We thank the reviewer for this comment. In this study, we focused on the mechanism of CSNK2A1 mediated phosphorylation of SIRT6 on Ser338 in chemoresistance. Therefore, we performed xenograft experiments after inducing overexpression of WT CSNK2A1, WT SIRT6, and SIRT6-S338A. Thereafter, based on this mechanism, we evaluated the anticancer effect of CSNK2 inhibitor in vitro. In addition, there are several CSNK2 inhibitors and they have anticancer effects on various types of cancer cells. In our previous reports on the role of CSNK2A1 for the phosphorylation of SIRT6, as we discussed in the discussion section, we have evaluated emodin and CX4945 in breast cancer cells. In addition, we agree with the reviewer that in vivo evaluation of the synergistic effect of emodin with doxorubicin might be very helpful in osteosarcoma patients. Therefore, further evaluation is needed to clearly show the effectiveness of blocking the CSNK2A1-SIRT6 pathway in chemoresistance in osteosarcomas by using various inhibitors of the CSNK2A1-SIRT6 pathway. Concerning this point, we have described this in the discussion section.
However, this study has the limitations that we have used just one CSNK2A1 inhibitor and did not evaluate the effectiveness of emodin in vivo. Therefore, additional studies evaluating the effectiveness of various inhibitors of CSNK2A1 in osteosarcoma are needed.
Minor comments:
Lane 268: “overexpression of CSNK2A1 has not affected…” should be change to “overexpression of CSNK2A1 did not affect…”.

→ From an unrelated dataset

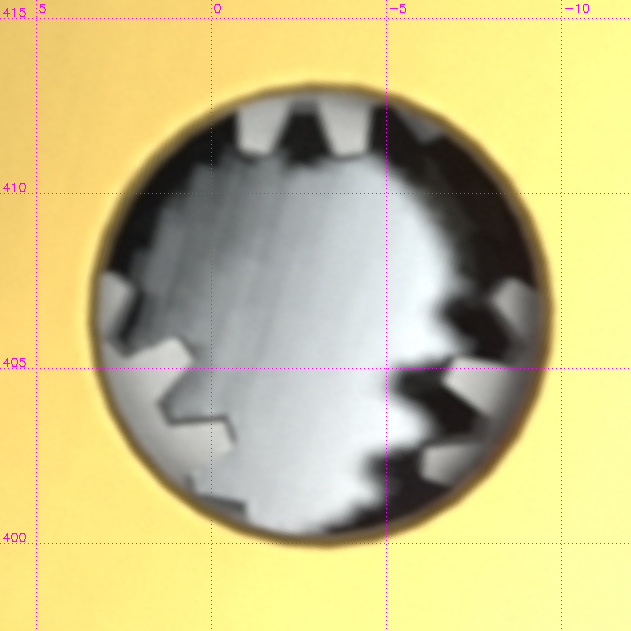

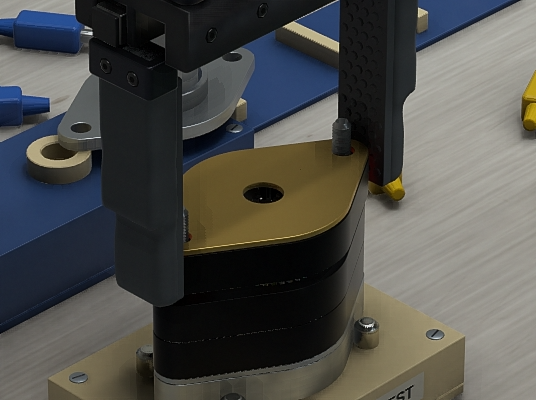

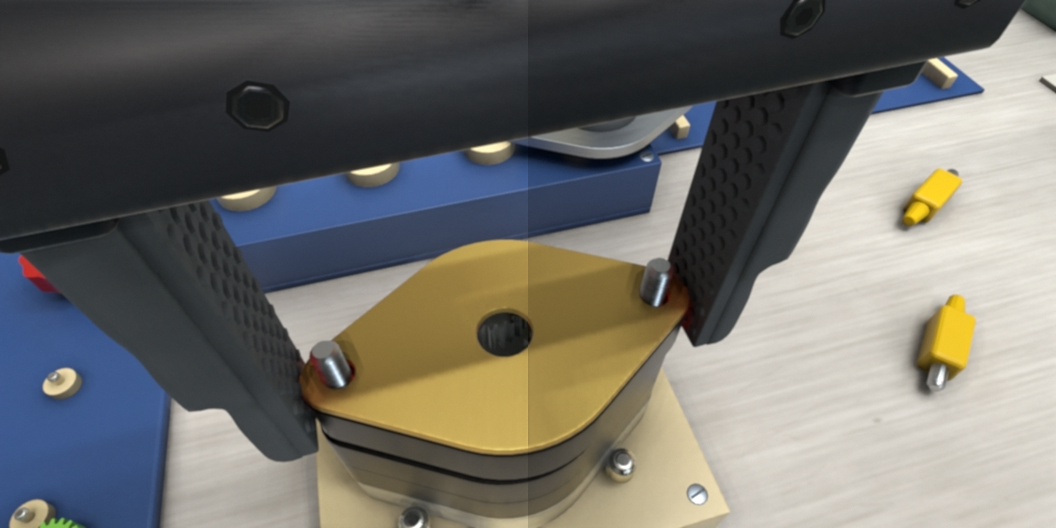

We are very thankful to the reviewer for this comment. In response to the reviewer’s comment, we have revised our manuscript.
Lane 491: “Archive” should be change to “achieve”
We are very thankful to the reviewer for this comment. In response to the reviewer’s comment, we have revised our manuscript.
Author Response File: Author Response.pdf
Round 2
Reviewer 2 Report
The author have now provided compelling evidences for the role of CSNK2A1 and pSIRT6 on the resistance to doxorubicin, and their manuscript has improved in quality. I therefore support its publication.